Я знаю, вы все подшучивали надо мной, считая, что я много болтаю и могу поддержать разговор и рассуждать на любую тему. Смейтесь же, но знайте… В тот момент моё умение спасло мне жизнь. Фишер скучал. Бесконечные опыты над людьми, издевательства над поверженным врагом… всё это было от элементарной скуки. Именно скука и заставляла его искать новые и новые развлечения. Когда вечером меня привели к нему в кабинет, он дал мне еды и самогона, очевидно, для того, чтобы развязать язык, но я не стал пить. А язык у меня всегда и без водки был хорошо подвешен. Сейчас я уже не помню, о чём мы говорили с ним, но он меня слушал. Я говорил и видел в его глазах интерес. Когда он задавал вопрос, я всегда давал ответ. Ну а когда он стал хвастаться своими познаниями в искусстве и завёл речь о своей коллекции, я вдруг вспомнил о припрятанной иконе. Я рассказал об её создателе. О том, как многократно икону пытались похитить, какую чудотворную силу она имела. И он меня слушал! Этот изощрённый убийца и садист забыл обо всём. Он спросил, что стало с этой иконой, а я ответил: «Я готов вручить её вам, херр Фишер, за небольшую плату». – «Какую же плату ты хочешь?» – спросил он. – «Безделицу для вас, но очень ценную для меня вещь – мою жизнь!»
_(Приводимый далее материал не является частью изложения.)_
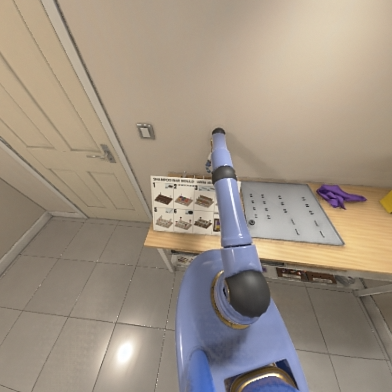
Свистунов сунул папиросу в зубы, затянулся. Он даже не заметил, как она погасла. Снова чиркнув спичкой, он втянул дым, закашлялся и со слезами на глазах продолжил с надрывом:
– Этот мерзавец остудил мою праведную ярость холодным смехом. Он, если захочет, то я и так отдам ему икону. У него имеются тысяча и один способ заставить меня говорить, и он может получить икону без каких бы то ни было условий! И тут я совершил, пожалуй, самый храбрый поступок за всю свою жизнь. Я сказал: «Я отдам вам икону лишь в обмен на обещание сохранить мне жизнь!» Он задумался и велел конвою меня увести.